大江戸線「延伸」に暗雲か? 練馬区以遠は「事業性に課題あり」、背後にちらつく東京メトロ上場の影
都営大江戸線の延伸計画に暗雲が立ち込み始めている。その背景には一体何があるのか。
東京メトロ株の売却との微妙な関係

実は、延伸計画は
「東京地下鉄(東京メトロ)の完全民営化 = 株式売却(株式公開 = 上場)」
とも深く関わっている。
現在、同社の発行済み株式のうち国が約53.4%、都が約46.6%保有する“準国有鉄道”で、2004(平成16)年に帝都高速度交通営団から脱皮し特殊会社となったとき、できるだけ早く株を公開し完全民営化を図ることを法律で義務づけた。これに従い、交通審議会は当初2022年度の株売却を提唱したが、さまざまな理由から2027年度に先送りされただけに、まさに「待ったなし」の状況にある。

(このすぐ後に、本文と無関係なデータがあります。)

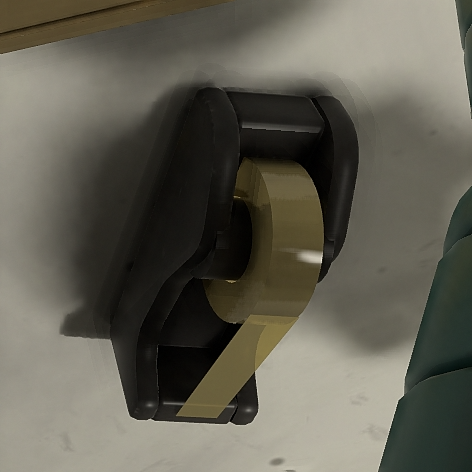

だが国と都は同床異夢の関係で、過半数の株を握る国は1円でも高く株を売ることを重視し、東京メトロの企業価値を下げるような大型投資を極力控えた。一方、都は「都営地下鉄」という別の鉄道組織を抱え、収益性よりも都民の足の確保と利便性アップを最優先にした政策を図っていて、大江戸線延伸計画もそのひとつである。
その一方、ふたつの地下鉄組織が併存するのは非効率と考え、一体化を長年模索している。だが巨額負債を抱えた都営地下鉄との統合には筆頭株主の国がすんなりと応じるはずもなく、都としては悩ましい限りと言ったところだ。
しかし、東京メトロ株売却の具体的なスキームは2022年の春にかなり煮詰まって行く。両者はともに株を半分ずつ手放すものの、大株主として引き続き君臨する内容で、恐らく双方合わせて全株式の「50.1%」を支配する絶対安定多数をもくろむと見られる。
売却額は同社の純資産額約6400億円を基準に、その半分の約3200億円が最低ラインと思われ、その半分、約1600億円ずつが少なくとも国と都にそれぞれ入る目算だ。ただし、国の売却益は全額東日本大震災の復興財源に回さなければならない。